Through Lily, Sesame Workshop explored the issue in a positive and healthy way while putting a face—albeit a Muppet’s—on this growing problem for viewers big and small. As the negative effects of the New Normal become more pervasive, expect to see more content creators tackling the struggles of everyday Americans.
Michael Pollan has been urging “If You Can’t Say It, Don’t Eat It” for a while now, and slowly consumers have become more wary of ingredients pronounceable only by chemists and more inclined to question, What is my food? This anxiety is having an impact not only on brands that sell chemical-packed products but on any packaged-food marketer—in Argentina, rumors began circulating that Lay’s chips aren’t made with real potatoes, according to a PepsiCo ConoSur exec quoted in Ad Age. So Lay’s embraced Maximum Disclosure (one of our 10 Trends for 2010) to set the record straight in a unique way.
Set to start traveling around to Buenos Aires supermarkets, the Lay’s Machine looks like a vending machine but requires a shopper to deposit a potato (provided as part of the promotion) instead of coins. What follows is a “hyper-realistic” video of the chip-making process with the illusion that “your” potato is being turned into chips. At the video’s end, a bag of chips drops into the slot, heated to give the sensation that it really was your potato being transformed.
As customers see that the product is just made from real potatoes, vegetable oil and salt, they can feel assured that the “natural” claim is authentic. More engaging than an online video or classic promotion, the Lay’s Machine is a fun, interactive way to assuage people’s fears that they’re consuming something strange and unnatural by showing that neither is the case.
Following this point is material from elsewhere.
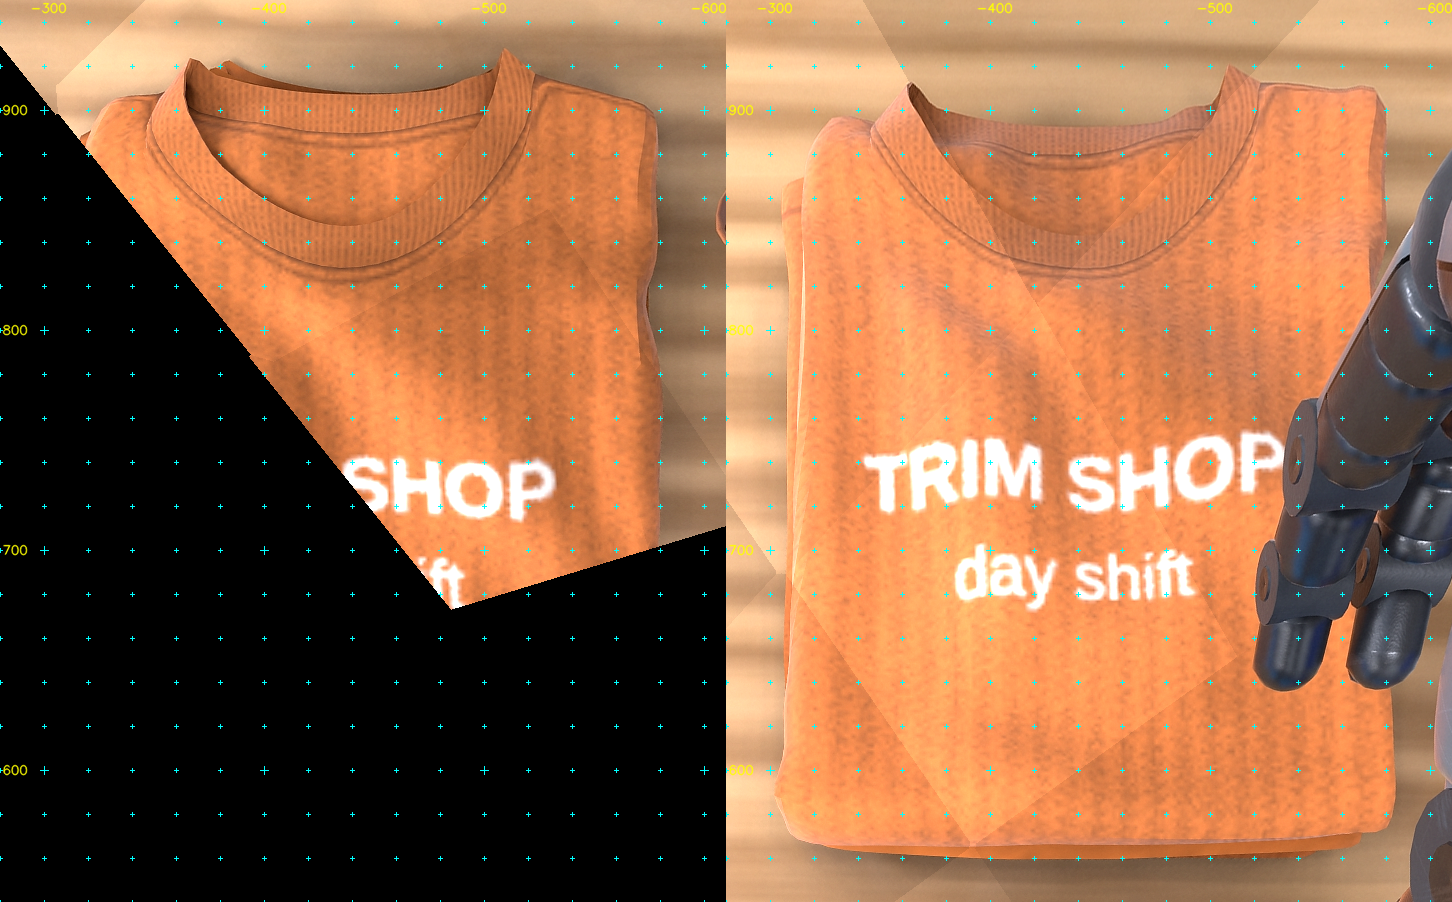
In a recent ad for Norwegian bank DnB NOR that promotes savings accounts, a dazed woman awakes in a hotel suite with no memory of the previous night, finding only the scattered evidence of a wedding—with her as the bride and her groom donning the head of a horse. She realizes fortune has smiled upon her when in enters George Clooney, the man behind the equine mask. In no time, the two are huddled over a computer, searching for their future home. The ad closes with “Some people are lucky in life. For the rest of us, saving up can be smart.”
Echoing the message of Australia’s UBank (which we’ve highlighted here and here), DnB NOR is encouraging people facing an uncertain future to prepare responsibly for the road ahead. Casting Clooney is a clever way to convey that the odds of suddenly striking it rich are all but nil (the widely lusted-after ladies’ man has long said he’s uninterested in a second go at marriage). The bank humorously tells viewers that fantasies may be fun to entertain, but these days there are no fairy-tale endings.